Addressing Root Causes of Drug Shortages

Article

Equipment and Processing Report

Equipment and Processing ReportEquipment and Processing Report-12-19-2018
Volume 11
Issue 13

Despite ongoing efforts to address drug shortages, FDA now sees a rise in active shortages and in the duration of supply problems.

Patients, providers, and policy makers are up in arms over persistent and more prevalent shortages of important medicines, primarily generic sterile injectables needed to treat critical diseases and infections, provide emergency care, and enable surgery and multiple aspects of medical care. Despite ongoing efforts to address the problem, FDA now sees a rise in active shortages and in the duration of supply problems. Some shortages have lasted more than eight years, according to

data presented at a public meeting on drug shortages

in November sponsored by FDA and the Duke Margolis Center for Health Policy, and solutions remain elusive.
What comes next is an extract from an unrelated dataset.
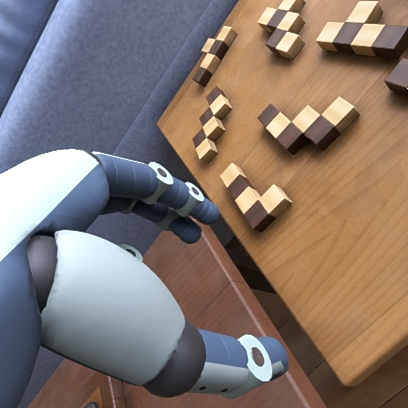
Stakeholders participating in the FDA public meeting look to address the systemic root causes of shortages, with a focus on the economic incentives likely to drive product quality, supply chain resiliency, and appropriate reimbursement for drugs. In some cases, said FDA Commissioner Scott Gottlieb, “the prices reimbursed on these drugs have been driven down to such low levels, that it makes it hard to manufacture them profitably and have enough margin left over to invest in modern manufacturing upgrades." Adam Kroetsch, deputy director of the office of program and strategic analysis in the Center for Drug Evaluation and Research (CDER), linked shortages to older generic drugs where the market fails to reward product quality and reliability.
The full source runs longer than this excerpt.